Sunday, December 22, 2013

Mexican-style Sweet Pork

This one was in the first Our Best Bites recipe book. I don't see it on their website.

Again, I have taken some culinary license to suit our tastes. I'm giving you the tweaked version; if you want the original, let me know.

Mexican-Style Sweet Pork

4 lbs. boneless pork shoulder roast (I usually use the pork loin roast at Costco - less fat)
1/2 tsp. salt
1/4 tsp. pepper
2 tsp. chili powder
1 tsp. onion powder
2 (10 oz.) cans red enchilada sauce
3/4 C. brown sugar, divided
1/2 C. salsa
1 small (7 oz.) can Coke (or about 3/4 C.)
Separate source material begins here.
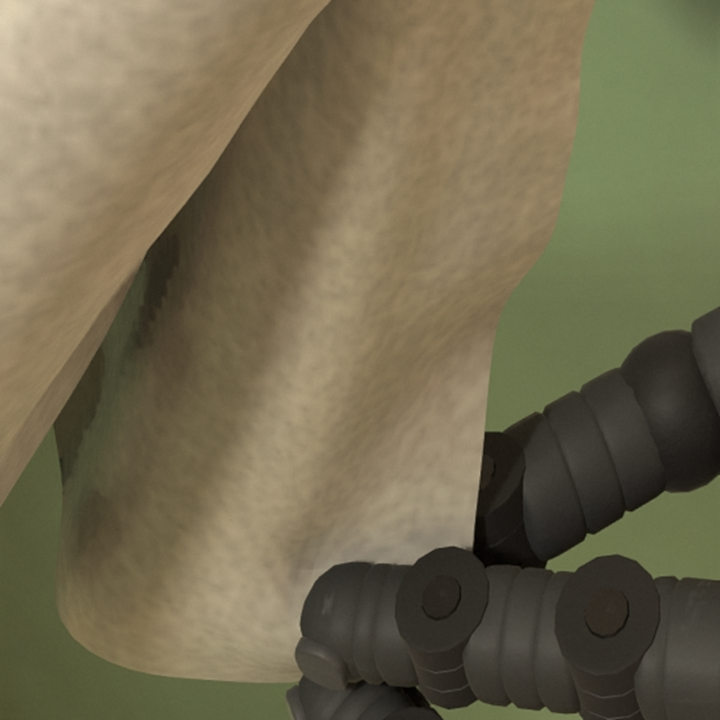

Mix together salt, pepper, chili powder and onion powder. Rub all over roast. In a hot pan, sear the pork roast on all sides until the meat is golden brown.

In the pot of a large slow-cooker, mix together enchilada sauce, 1/2 C. brown sugar, salsa and Coke. Add pork roast; cover and cook on low for 7 hours.

Remove pork and shred, discarding any remaining fat. Add additional 1/4 C. brown sugar to slow-cooker and turn heat to high. Add shredded meat and simmer with lid off for 30 minutes.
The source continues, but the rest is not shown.